Тут же вспомнили несколько сомнительное происхождение красавицы, говорили, что она никак не может быть дочерью генерала Палена, а произошла от итальянца Литта. Поминали ее бабушку — Екатерину Энгельгардт, писаную красавицу, племянницу и любовницу великого Потемкина, вышедшую замуж за Павла Мартыновича Скавронского, которому наставляла рога с этим же Литта, пока после смерти супруга не вышла за него замуж. Я вспомнил ее портрет работы французской художницы Мари Элизабет Луиза Виже-Лебрен, очаровательный, между прочим, портрет и подумал, что непременно должен познакомиться с Юлией. А еще мне был неприятен сам факт ее примирения с бывшим мужем, так что я страстно взмолился о том, чтобы Самойлова никогда не вернулась в объятия своего супруга. Почему я так поступил?

Я писал Демидова в русском костюме, скачущего через снежный лес на лихом коне. Недоделал, конечно, бросил, но непременно возьмусь еще. Натура-то какая, и с годами такие люди обычно становятся только лучше.

В 1827 году скончался Андрей Яковлевич Италийский. Спокойно отошел, незаметно. Вошел в свой собственный кабинет, сел за стол перебирать бумаги, да и помер. Никто ничего не успел понять. Секретарь вышел на секунду по какой-то надобности, а вернулся…

Я видел его мертвым, но на похороны не пошел. Тяжело. Италийский — эпоха. Друг Фонвизина, лично знавший императрицу Екатерину и Вольтера… В Италии он объединял нас, русских, привечая новичков и оказывая всяческое покровительство всем, кто в нем нуждался.

Вскоре после смерти Италийского вернулся в Рим Кипренский. Но ему были не рады. Он снял мастерскую. Что-то писал, с кем-то общался. Захаживал и ко мне в мастерскую, сидел… не выгонишь же. Но это уже был совсем другой человек… конченый, что ли. Я не рвался общаться с Орестом, но и не гнал его от себя, то и дело, вспоминая наши прежние приятельские отношения и искренне жалея невозвратного. Не стремился сойтись и с навязывавшим свою дружбу Александром Ивановым. Последний хотел от меня задушевных разговоров, искренней дружбы, взаимных уроков мастерства. Мне же было совсем не до этого. Как сказал когда-то великий Торвальдсен: «Чем болтать всякий вздор, возьми глину и работай». Нехорошо, конечно, с сыном моего любимого учителя, но да все так закрутилось… Александр обижался и уходил.

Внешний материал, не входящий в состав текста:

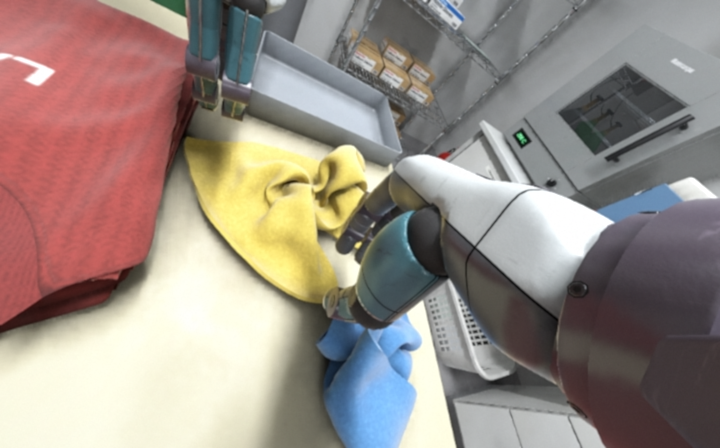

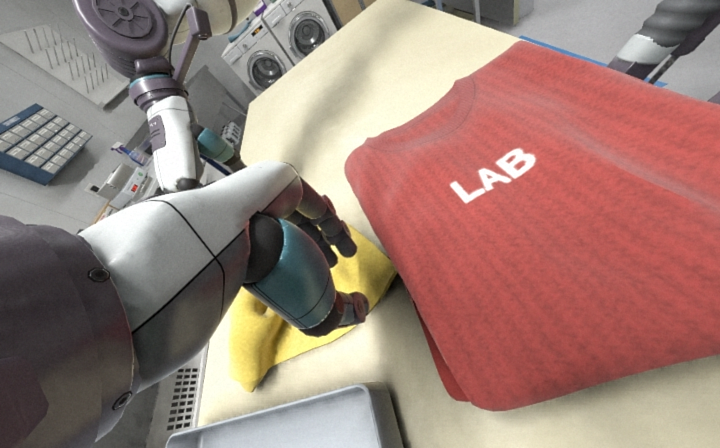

— Твой брат говорил, что потом он будто бы бродил по городу, точно помешанный, совсем запустил себя, — попробовал вставить словечко я. О том, что я сошелся с Александром Павловичем, я рассказал Карлу после первой же нашей встречи, и он воспринял известие благосклонно, заметив, что рано или поздно мы бы все равно сошлись на том или ином проекте. Так почему бы и не сейчас?

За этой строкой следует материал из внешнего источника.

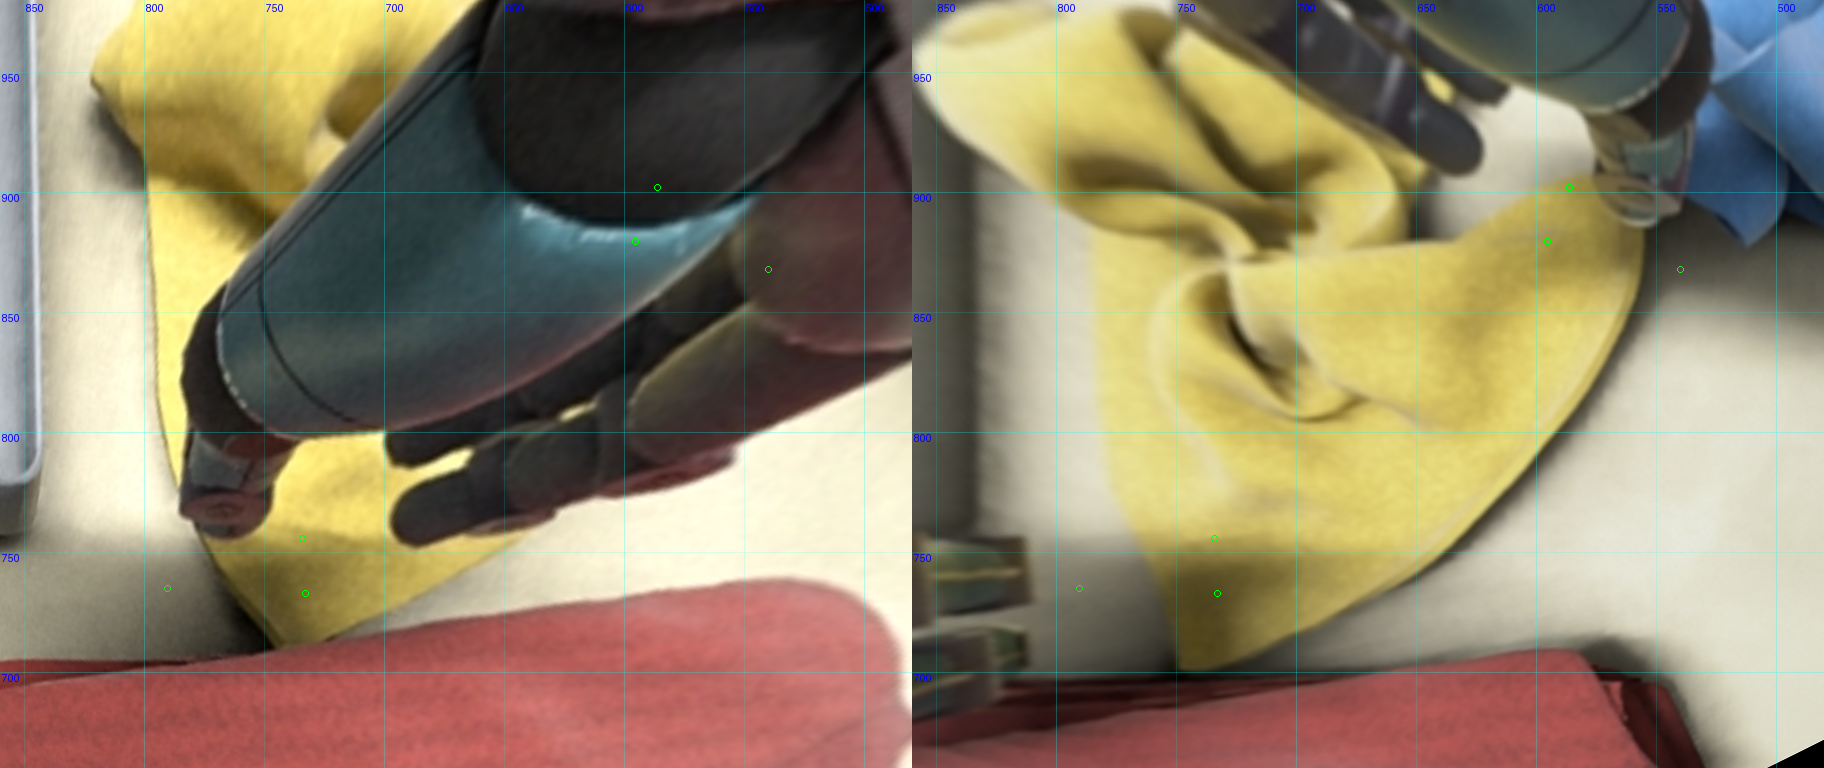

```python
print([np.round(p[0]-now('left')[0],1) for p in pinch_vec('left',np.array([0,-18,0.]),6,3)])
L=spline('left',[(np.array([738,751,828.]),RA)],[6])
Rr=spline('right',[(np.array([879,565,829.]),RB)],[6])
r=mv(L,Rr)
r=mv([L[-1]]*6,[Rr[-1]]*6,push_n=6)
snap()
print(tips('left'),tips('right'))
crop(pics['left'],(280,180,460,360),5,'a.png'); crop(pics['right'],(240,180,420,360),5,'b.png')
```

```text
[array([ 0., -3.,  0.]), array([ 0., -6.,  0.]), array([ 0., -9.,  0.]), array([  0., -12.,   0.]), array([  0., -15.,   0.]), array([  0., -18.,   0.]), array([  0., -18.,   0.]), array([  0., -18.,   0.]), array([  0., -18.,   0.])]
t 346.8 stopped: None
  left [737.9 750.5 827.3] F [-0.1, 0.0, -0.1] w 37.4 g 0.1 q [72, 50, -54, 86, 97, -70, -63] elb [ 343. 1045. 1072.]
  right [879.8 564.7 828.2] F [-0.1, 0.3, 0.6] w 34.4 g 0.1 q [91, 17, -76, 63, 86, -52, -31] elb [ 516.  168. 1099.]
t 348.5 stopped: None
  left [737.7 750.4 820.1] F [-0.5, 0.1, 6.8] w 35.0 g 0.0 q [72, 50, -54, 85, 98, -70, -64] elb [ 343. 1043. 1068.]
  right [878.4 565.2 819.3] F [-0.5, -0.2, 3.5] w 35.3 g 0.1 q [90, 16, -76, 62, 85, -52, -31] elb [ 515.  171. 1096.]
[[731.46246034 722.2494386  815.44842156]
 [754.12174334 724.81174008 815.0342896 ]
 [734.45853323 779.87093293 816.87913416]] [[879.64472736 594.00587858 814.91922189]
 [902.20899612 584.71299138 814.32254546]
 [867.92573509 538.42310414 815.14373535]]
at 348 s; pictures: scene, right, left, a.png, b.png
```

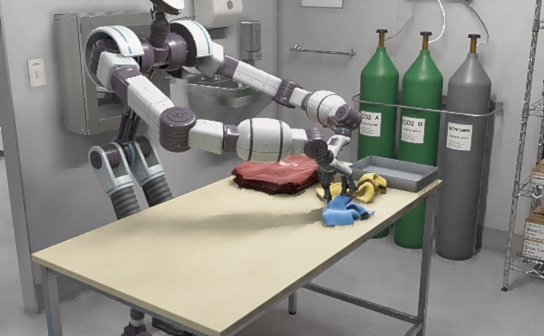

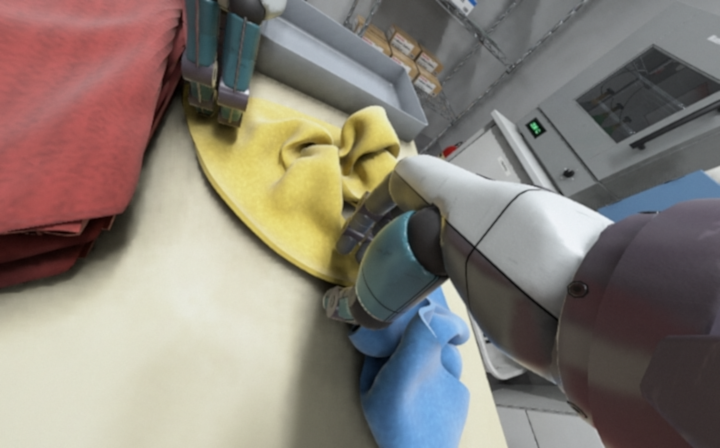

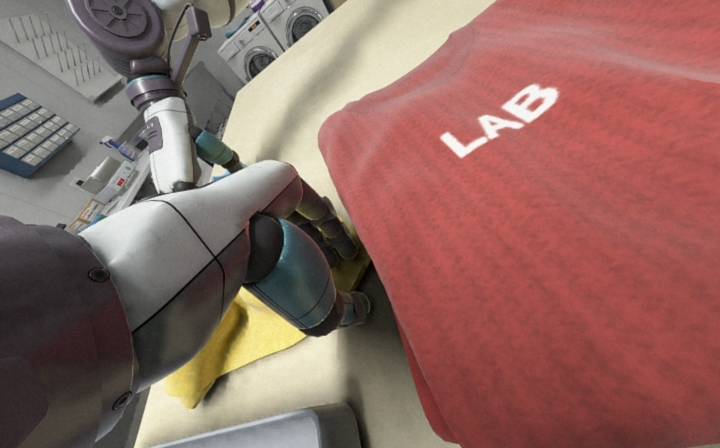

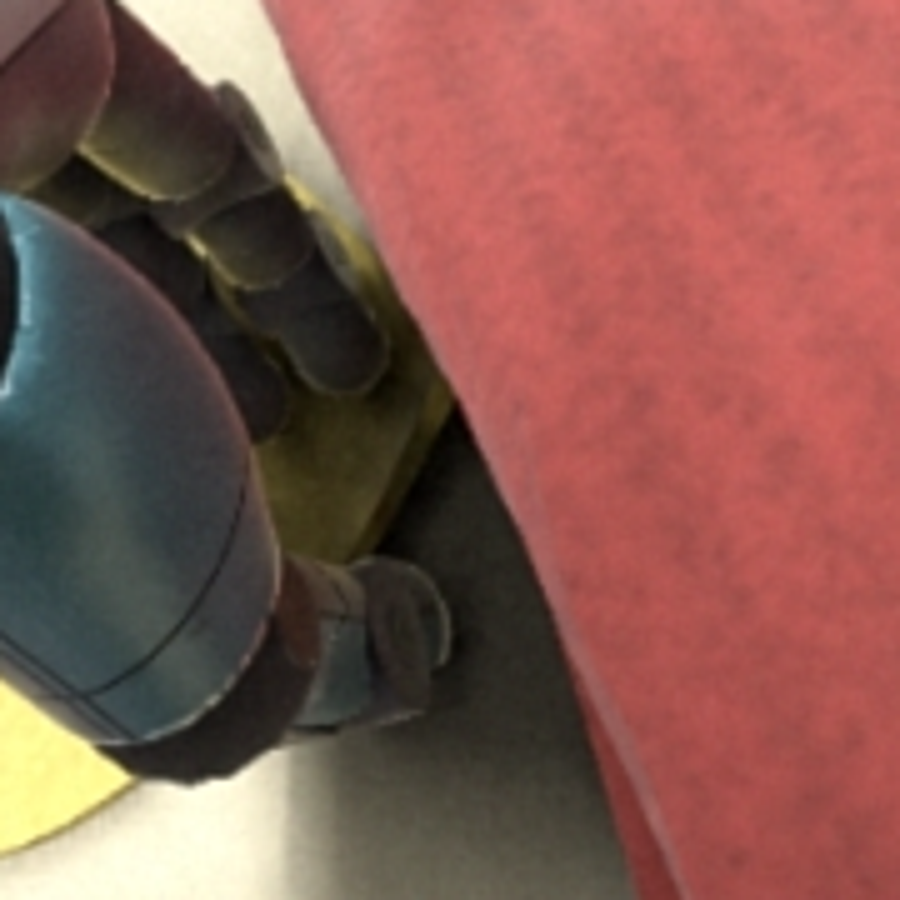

— Иванов — великое чудо. Фантазер, мечтатель, возможно, немного юродивый. Носился с проектом «Золотого века», когда все художники объединятся в счастливое сообщество друзей и единомышленников. Идея, безусловно, хороша, но это идея-девственница, идея-святая. Мы же грязны и грешны. Вот я, к примеру, люблю тебя, Петя, люблю брата Сашку, еще человек десять. А дальше-то как? Остальных-то куда? С нерупопожатыми? Кто кляузы творит и гадит, куда его ни приставь? Ведь эти тоже потянутся в золотой-то век. Они тоже чьи-то друзья, родственники. И получается, что либо не принимать в друзья, коли не друг всех друзей, либо принимать, но тогда мы опять же будем иметь шипящий змеюшник, где каждый другого норовит покусать. Но при чем тут золотой век?